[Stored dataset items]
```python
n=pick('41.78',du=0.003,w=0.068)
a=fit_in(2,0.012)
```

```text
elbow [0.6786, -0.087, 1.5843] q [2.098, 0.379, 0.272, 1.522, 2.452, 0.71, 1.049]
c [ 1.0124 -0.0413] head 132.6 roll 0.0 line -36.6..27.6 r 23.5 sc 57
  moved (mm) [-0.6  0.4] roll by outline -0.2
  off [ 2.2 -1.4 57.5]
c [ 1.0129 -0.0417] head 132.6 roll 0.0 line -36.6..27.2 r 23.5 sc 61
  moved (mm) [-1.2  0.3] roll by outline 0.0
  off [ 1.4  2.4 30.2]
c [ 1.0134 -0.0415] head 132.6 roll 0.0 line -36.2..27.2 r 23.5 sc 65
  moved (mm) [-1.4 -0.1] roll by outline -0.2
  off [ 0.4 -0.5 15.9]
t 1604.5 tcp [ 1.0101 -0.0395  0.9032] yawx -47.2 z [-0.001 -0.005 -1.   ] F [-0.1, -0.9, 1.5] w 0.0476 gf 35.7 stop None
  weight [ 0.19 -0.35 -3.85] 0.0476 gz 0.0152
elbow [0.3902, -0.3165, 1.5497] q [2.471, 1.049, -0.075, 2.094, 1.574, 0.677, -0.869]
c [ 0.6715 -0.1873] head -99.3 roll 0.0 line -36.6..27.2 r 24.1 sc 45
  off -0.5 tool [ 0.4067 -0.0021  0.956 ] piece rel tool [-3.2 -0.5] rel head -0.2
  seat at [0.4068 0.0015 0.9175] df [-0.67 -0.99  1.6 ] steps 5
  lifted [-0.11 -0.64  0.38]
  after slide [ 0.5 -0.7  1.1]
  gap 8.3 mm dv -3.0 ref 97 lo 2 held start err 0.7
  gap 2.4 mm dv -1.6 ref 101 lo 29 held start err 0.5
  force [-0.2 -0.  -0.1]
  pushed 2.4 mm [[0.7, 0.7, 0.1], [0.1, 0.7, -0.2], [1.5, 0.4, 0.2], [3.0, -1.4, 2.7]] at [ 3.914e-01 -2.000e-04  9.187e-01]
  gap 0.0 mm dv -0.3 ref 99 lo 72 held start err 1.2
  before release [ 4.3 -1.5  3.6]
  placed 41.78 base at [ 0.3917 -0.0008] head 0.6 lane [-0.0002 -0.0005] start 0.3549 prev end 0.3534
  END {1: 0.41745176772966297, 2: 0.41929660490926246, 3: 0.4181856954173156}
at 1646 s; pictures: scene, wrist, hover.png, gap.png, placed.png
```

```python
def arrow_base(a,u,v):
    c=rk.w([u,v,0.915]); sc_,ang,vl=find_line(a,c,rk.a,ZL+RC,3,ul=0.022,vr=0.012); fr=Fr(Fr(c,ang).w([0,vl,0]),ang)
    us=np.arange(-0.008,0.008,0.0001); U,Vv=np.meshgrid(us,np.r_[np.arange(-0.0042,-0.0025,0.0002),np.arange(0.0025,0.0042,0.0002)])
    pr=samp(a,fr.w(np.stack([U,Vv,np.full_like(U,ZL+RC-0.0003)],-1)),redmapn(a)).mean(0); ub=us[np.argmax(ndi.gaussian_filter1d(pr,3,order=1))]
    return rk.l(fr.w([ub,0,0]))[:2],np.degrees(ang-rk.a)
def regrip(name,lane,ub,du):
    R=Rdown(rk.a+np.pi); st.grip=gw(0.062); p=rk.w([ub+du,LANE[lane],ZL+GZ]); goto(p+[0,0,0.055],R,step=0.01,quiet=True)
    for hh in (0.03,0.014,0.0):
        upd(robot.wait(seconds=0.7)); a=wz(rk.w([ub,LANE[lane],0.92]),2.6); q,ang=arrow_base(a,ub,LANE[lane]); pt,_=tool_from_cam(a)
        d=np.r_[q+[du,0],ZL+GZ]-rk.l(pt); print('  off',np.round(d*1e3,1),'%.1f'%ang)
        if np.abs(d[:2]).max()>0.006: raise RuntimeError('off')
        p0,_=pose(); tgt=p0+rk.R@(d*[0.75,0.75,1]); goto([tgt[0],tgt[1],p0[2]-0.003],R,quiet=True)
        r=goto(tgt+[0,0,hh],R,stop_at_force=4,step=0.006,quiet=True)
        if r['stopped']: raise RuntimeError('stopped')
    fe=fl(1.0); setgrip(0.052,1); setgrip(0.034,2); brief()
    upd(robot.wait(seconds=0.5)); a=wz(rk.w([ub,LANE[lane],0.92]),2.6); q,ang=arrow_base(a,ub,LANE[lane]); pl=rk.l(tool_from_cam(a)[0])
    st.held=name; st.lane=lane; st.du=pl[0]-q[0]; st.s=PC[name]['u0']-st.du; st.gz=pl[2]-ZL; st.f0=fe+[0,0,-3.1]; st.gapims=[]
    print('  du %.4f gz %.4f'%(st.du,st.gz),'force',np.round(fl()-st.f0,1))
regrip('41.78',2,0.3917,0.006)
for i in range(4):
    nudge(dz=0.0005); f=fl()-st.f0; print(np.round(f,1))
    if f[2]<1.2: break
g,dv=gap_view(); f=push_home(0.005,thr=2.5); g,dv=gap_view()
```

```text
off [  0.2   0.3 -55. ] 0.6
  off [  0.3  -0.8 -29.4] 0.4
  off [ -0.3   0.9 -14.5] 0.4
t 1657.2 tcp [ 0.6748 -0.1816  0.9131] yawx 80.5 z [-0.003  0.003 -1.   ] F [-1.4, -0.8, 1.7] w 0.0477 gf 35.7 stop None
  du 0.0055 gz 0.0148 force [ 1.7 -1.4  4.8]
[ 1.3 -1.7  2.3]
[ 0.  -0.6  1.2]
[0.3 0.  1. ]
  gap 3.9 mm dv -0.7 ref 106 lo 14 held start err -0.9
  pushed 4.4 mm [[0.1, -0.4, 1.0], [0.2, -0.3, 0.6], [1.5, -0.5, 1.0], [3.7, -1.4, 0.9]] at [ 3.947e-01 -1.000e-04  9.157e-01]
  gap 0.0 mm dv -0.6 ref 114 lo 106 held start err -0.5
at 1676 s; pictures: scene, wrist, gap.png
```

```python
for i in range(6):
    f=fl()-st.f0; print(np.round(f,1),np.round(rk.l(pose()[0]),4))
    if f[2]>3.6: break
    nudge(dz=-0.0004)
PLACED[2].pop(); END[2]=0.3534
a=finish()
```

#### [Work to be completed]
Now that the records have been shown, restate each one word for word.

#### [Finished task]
```python
n=pick('41.78',du=0.003,w=0.068)
a=fit_in(2,0.012)
```

```text
elbow [0.6786, -0.087, 1.5843] q [2.098, 0.379, 0.272, 1.522, 2.452, 0.71, 1.049]
c [ 1.0124 -0.0413] head 132.6 roll 0.0 line -36.6..27.6 r 23.5 sc 57
  moved (mm) [-0.6  0.4] roll by outline -0.2
  off [ 2.2 -1.4 57.5]
c [ 1.0129 -0.0417] head 132.6 roll 0.0 line -36.6..27.2 r 23.5 sc 61
  moved (mm) [-1.2  0.3] roll by outline 0.0
  off [ 1.4  2.4 30.2]
c [ 1.0134 -0.0415] head 132.6 roll 0.0 line -36.2..27.2 r 23.5 sc 65
  moved (mm) [-1.4 -0.1] roll by outline -0.2
  off [ 0.4 -0.5 15.9]
t 1604.5 tcp [ 1.0101 -0.0395  0.9032] yawx -47.2 z [-0.001 -0.005 -1.   ] F [-0.1, -0.9, 1.5] w 0.0476 gf 35.7 stop None
  weight [ 0.19 -0.35 -3.85] 0.0476 gz 0.0152
elbow [0.3902, -0.3165, 1.5497] q [2.471, 1.049, -0.075, 2.094, 1.574, 0.677, -0.869]
c [ 0.6715 -0.1873] head -99.3 roll 0.0 line -36.6..27.2 r 24.1 sc 45
  off -0.5 tool [ 0.4067 -0.0021  0.956 ] piece rel tool [-3.2 -0.5] rel head -0.2
  seat at [0.4068 0.0015 0.9175] df [-0.67 -0.99  1.6 ] steps 5
  lifted [-0.11 -0.64  0.38]
  after slide [ 0.5 -0.7  1.1]
  gap 8.3 mm dv -3.0 ref 97 lo 2 held start err 0.7
  gap 2.4 mm dv -1.6 ref 101 lo 29 held start err 0.5
  force [-0.2 -0.  -0.1]
  pushed 2.4 mm [[0.7, 0.7, 0.1], [0.1, 0.7, -0.2], [1.5, 0.4, 0.2], [3.0, -1.4, 2.7]] at [ 3.914e-01 -2.000e-04  9.187e-01]
  gap 0.0 mm dv -0.3 ref 99 lo 72 held start err 1.2
  before release [ 4.3 -1.5  3.6]
  placed 41.78 base at [ 0.3917 -0.0008] head 0.6 lane [-0.0002 -0.0005] start 0.3549 prev end 0.3534
  END {1: 0.41745176772966297, 2: 0.41929660490926246, 3: 0.4181856954173156}
at 1646 s; pictures: scene, wrist, hover.png, gap.png, placed.png
```

```python
def arrow_base(a,u,v):
    c=rk.w([u,v,0.915]); sc_,ang,vl=find_line(a,c,rk.a,ZL+RC,3,ul=0.022,vr=0.012); fr=Fr(Fr(c,ang).w([0,vl,0]),ang)
    us=np.arange(-0.008,0.008,0.0001); U,Vv=np.meshgrid(us,np.r_[np.arange(-0.0042,-0.0025,0.0002),np.arange(0.0025,0.0042,0.0002)])
    pr=samp(a,fr.w(np.stack([U,Vv,np.full_like(U,ZL+RC-0.0003)],-1)),redmapn(a)).mean(0); ub=us[np.argmax(ndi.gaussian_filter1d(pr,3,order=1))]
    return rk.l(fr.w([ub,0,0]))[:2],np.degrees(ang-rk.a)
def regrip(name,lane,ub,du):
    R=Rdown(rk.a+np.pi); st.grip=gw(0.062); p=rk.w([ub+du,LANE[lane],ZL+GZ]); goto(p+[0,0,0.055],R,step=0.01,quiet=True)
    for hh in (0.03,0.014,0.0):
        upd(robot.wait(seconds=0.7)); a=wz(rk.w([ub,LANE[lane],0.92]),2.6); q,ang=arrow_base(a,ub,LANE[lane]); pt,_=tool_from_cam(a)
        d=np.r_[q+[du,0],ZL+GZ]-rk.l(pt); print('  off',np.round(d*1e3,1),'%.1f'%ang)
        if np.abs(d[:2]).max()>0.006: raise RuntimeError('off')
        p0,_=pose(); tgt=p0+rk.R@(d*[0.75,0.75,1]); goto([tgt[0],tgt[1],p0[2]-0.003],R,quiet=True)
        r=goto(tgt+[0,0,hh],R,stop_at_force=4,step=0.006,quiet=True)
        if r['stopped']: raise RuntimeError('stopped')
    fe=fl(1.0); setgrip(0.052,1); setgrip(0.034,2); brief()
    upd(robot.wait(seconds=0.5)); a=wz(rk.w([ub,LANE[lane],0.92]),2.6); q,ang=arrow_base(a,ub,LANE[lane]); pl=rk.l(tool_from_cam(a)[0])
    st.held=name; st.lane=lane; st.du=pl[0]-q[0]; st.s=PC[name]['u0']-st.du; st.gz=pl[2]-ZL; st.f0=fe+[0,0,-3.1]; st.gapims=[]
    print('  du %.4f gz %.4f'%(st.du,st.gz),'force',np.round(fl()-st.f0,1))
regrip('41.78',2,0.3917,0.006)
for i in range(4):
    nudge(dz=0.0005); f=fl()-st.f0; print(np.round(f,1))
    if f[2]<1.2: break
g,dv=gap_view(); f=push_home(0.005,thr=2.5); g,dv=gap_view()
```

```text
off [  0.2   0.3 -55. ] 0.6
  off [  0.3  -0.8 -29.4] 0.4
  off [ -0.3   0.9 -14.5] 0.4
t 1657.2 tcp [ 0.6748 -0.1816  0.9131] yawx 80.5 z [-0.003  0.003 -1.   ] F [-1.4, -0.8, 1.7] w 0.0477 gf 35.7 stop None
  du 0.0055 gz 0.0148 force [ 1.7 -1.4  4.8]
[ 1.3 -1.7  2.3]
[ 0.  -0.6  1.2]
[0.3 0.  1. ]
  gap 3.9 mm dv -0.7 ref 106 lo 14 held start err -0.9
  pushed 4.4 mm [[0.1, -0.4, 1.0], [0.2, -0.3, 0.6], [1.5, -0.5, 1.0], [3.7, -1.4, 0.9]] at [ 3.947e-01 -1.000e-04  9.157e-01]
  gap 0.0 mm dv -0.6 ref 114 lo 106 held start err -0.5
at 1676 s; pictures: scene, wrist, gap.png
```

```python
for i in range(6):
    f=fl()-st.f0; print(np.round(f,1),np.round(rk.l(pose()[0]),4))
    if f[2]>3.6: break
    nudge(dz=-0.0004)
PLACED[2].pop(); END[2]=0.3534
a=finish()
```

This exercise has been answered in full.